Monsieur le président, monsieur le Premier ministre, messieurs les ministres, mes chers collègues, les circonstances exceptionnelles qui nous réunissent aujourd’hui appellent des mesures exceptionnelles.
Parmi les dispositions contenues dans le projet de loi ordinaire soumis à notre examen, la commission des affaires sociales s’est saisie pour avis du titre II, qui porte sur la création d’un état d’urgence sanitaire, ainsi que de l’article 7, qui prévoit l’habilitation du Gouvernement à prendre par ordonnances plusieurs mesures touchant au droit du travail ainsi qu’en matière sociale.
Deux principes ont guidé notre examen de ce texte destiné à adapter notre droit à des circonstances exceptionnelles : la nécessité et la proportionnalité, avec le souci de ne pas aller plus loin que ce que prescrit la situation difficile que nous vivons et que nous allons vivre encore pendant une période indéterminée, laquelle sera de toute façon très longue.
À travers le prisme de ces deux principes, il a semblé à la commission des affaires sociales que les dispositions de l’article 7 étaient nécessaires et proportionnées, à deux exceptions près.
Concernant le titre II, en revanche, il est légitimement permis de s’interroger sur la nécessité d’un nouveau dispositif s’ajoutant au droit actuel.
La création d’un état d’urgence sanitaire a répondu à la nécessité de conforter la base légale du décret pris par le Premier ministre le 16 mars dernier, dans lequel sont décrites les mesures de confinement, par définition restrictives de certaines libertés publiques, qui s’imposent à nous depuis bientôt trois jours. Le Conseil d’État a estimé indispensable la définition d’une nouvelle base légale, dont nous n’avons pas approuvé toutes les modalités.

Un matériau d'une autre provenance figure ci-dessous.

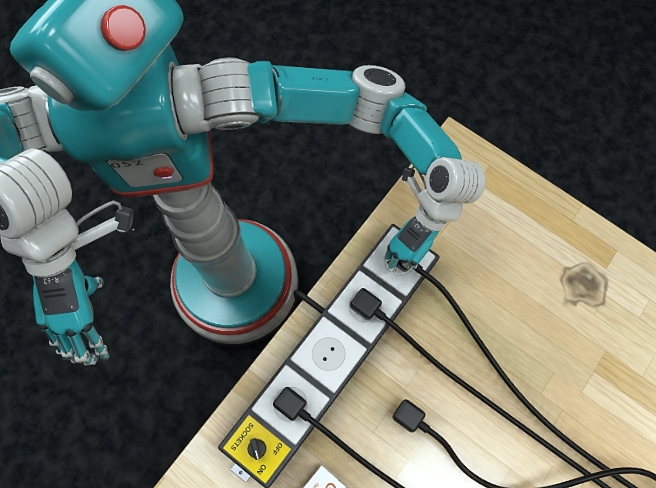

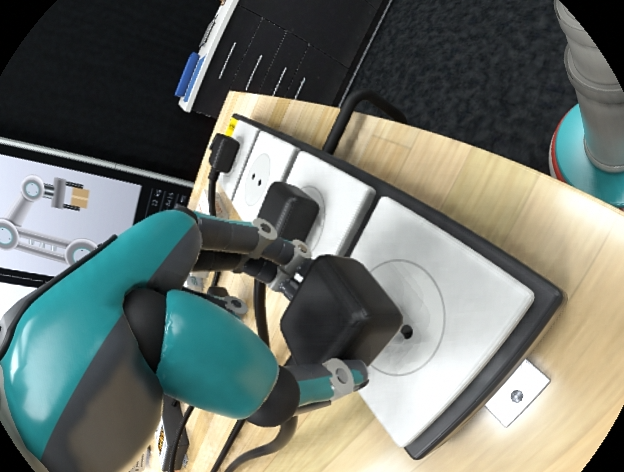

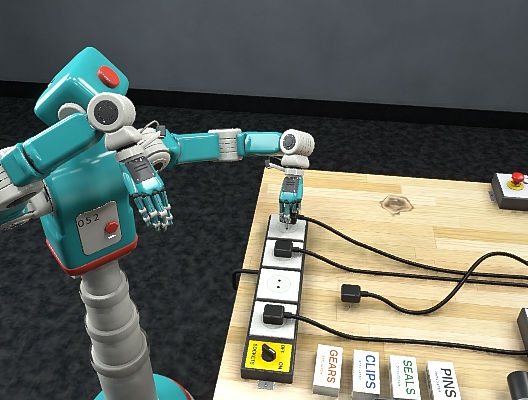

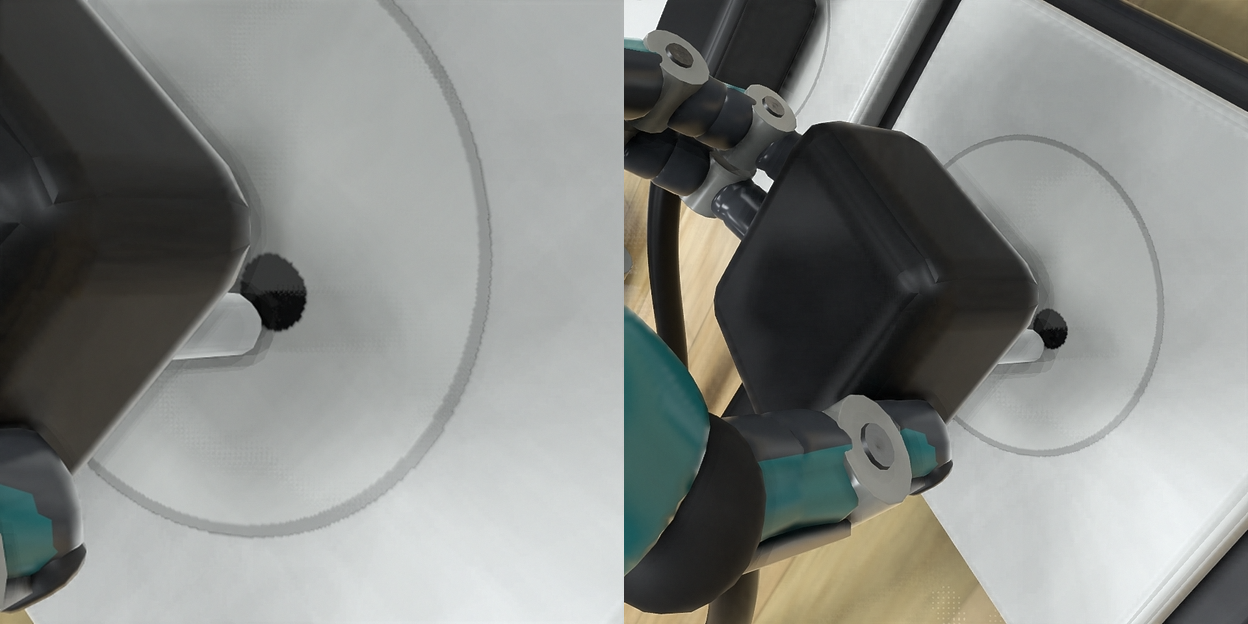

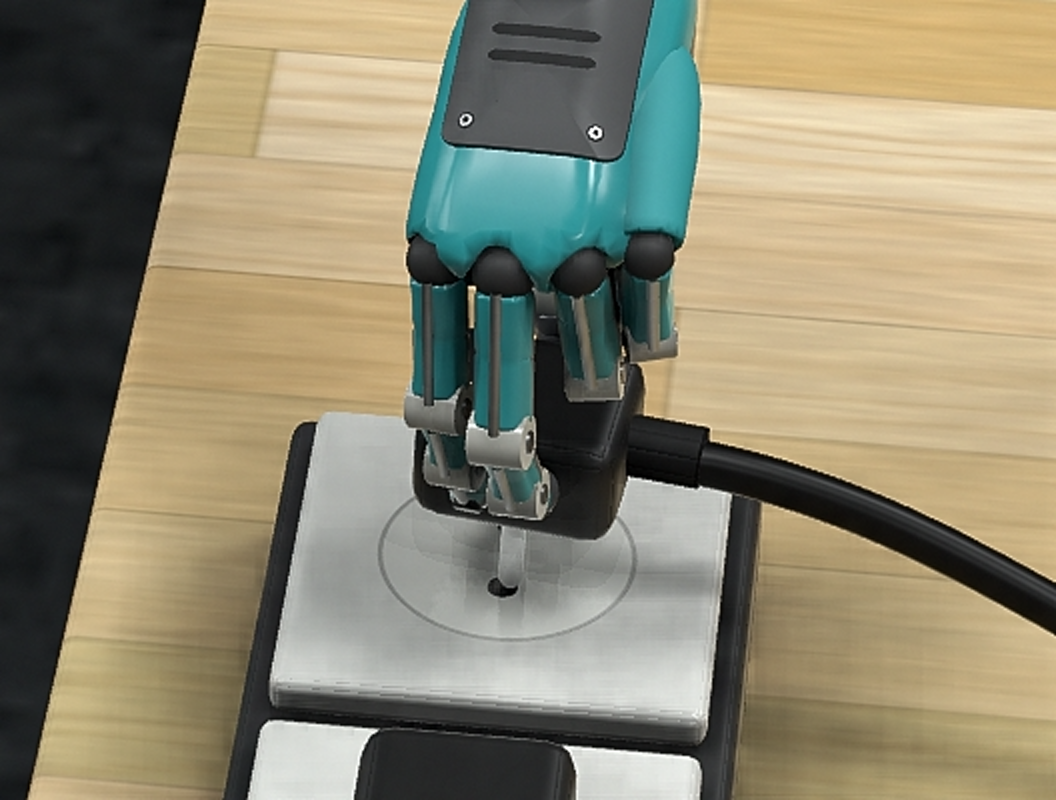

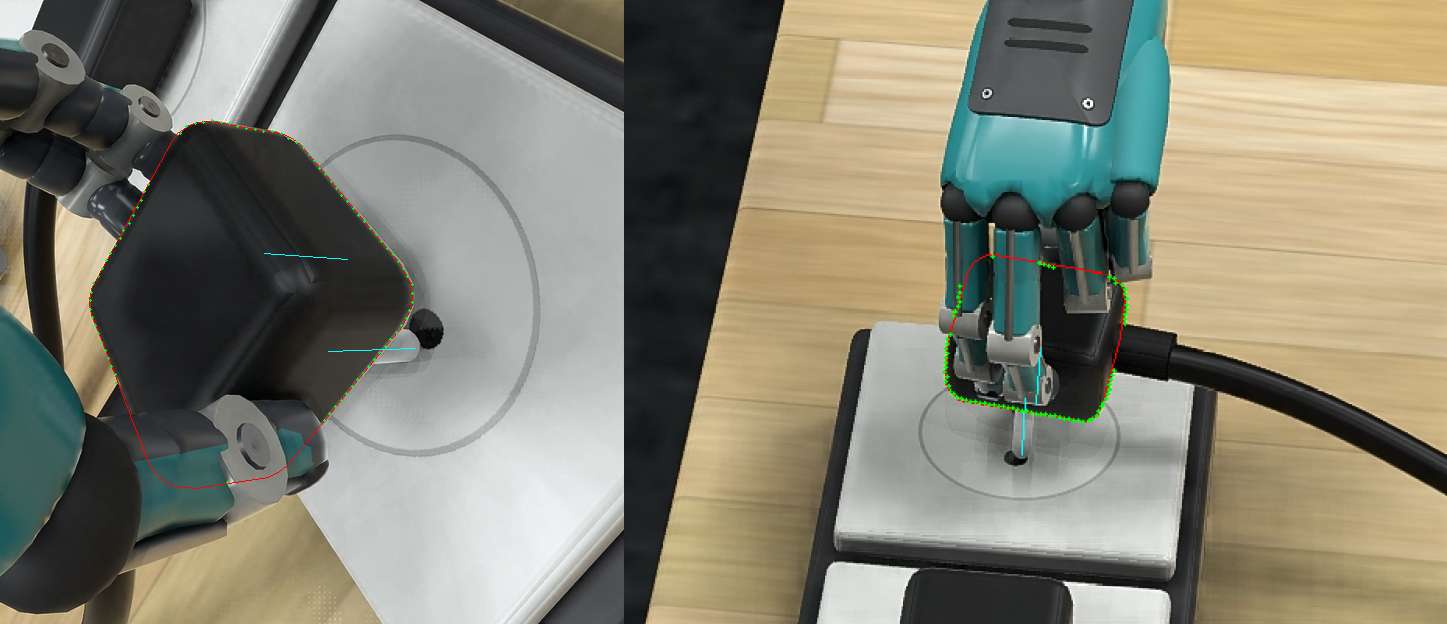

À notre sens, quatre difficultés pouvaient se présenter : premièrement, le caractère pérenne du dispositif proposé, qui s’ajoutait aux dispositifs existants en matière de mesures d’urgence sanitaire, au risque d’une concurrence juridique avec ces derniers ; deuxièmement, le périmètre initial des restrictions aux libertés d’aller et de venir ainsi que de réunion excédait très largement les mesures pour l’heure contenues dans le décret du 16 mars 2020 et faisait courir le risque d’une disproportion des mesures administratives ; troisièmement, certaines ambiguïtés relatives au rôle des différents acteurs ministériels, notamment s’agissant de l’articulation entre le ministre de la santé, revêtu d’une autorité hiérarchique d’exception sur les forces de l’ordre, et le ministre de l’intérieur, leur autorité naturelle, dont le décret du 16 mars continue de faire expressément mention ; quatrièmement, un élargissement problématique des compétences du préfet, notamment lorsque ce dernier se trouve délégataire de l’ensemble des compétences normalement exercées par l’échelon ministériel.
À l’ensemble de ces difficultés, nous estimons que les modifications introduites par la commission des lois apportent des corrections satisfaisantes, et la commission des affaires sociales s’en est remise à la nouvelle rédaction qu’elle propose pour l’état d’urgence sanitaire.
Nous prenons néanmoins date auprès du Gouvernement, monsieur le Premier ministre, pour redéfinir ensemble, lorsque cet épisode douloureux sera passé, le régime juridique de l’urgence sanitaire, dont nous voyons aujourd’hui qu’il ne peut se satisfaire d’interventions législatives précipitées. Nous ne pourrons pas faire l’économie d’une réflexion approfondie. Ce ne sont certainement pas les conditions dans lesquelles nous légiférons aujourd’hui, sur le fondement d’un texte connu seulement dans la soirée d’hier, qui permettront d’élaborer un dispositif d’exception pérenne et proportionné.
Sur l’article 7, je voudrais dire que les circonstances exceptionnelles ne doivent pas être vues comme l’occasion de recycler des dispositions censurées par le Conseil constitutionnel. Je pense aux assistantes maternelles. Nous devons veiller en toutes circonstances à ne pas porter des atteintes démesurées aux droits des salariés. C’est le sens de l’amendement de la commission des affaires sociales sur le régime des congés payés.
Enfin, la commission des affaires sociales a rappelé que la protection des salariés était une obligation de résultat pour l’employeur. Le défaut de protection suscite des angoisses légitimes et n’est pas acceptable s’agissant de personnes dont l’activité est essentielle à la vie du pays.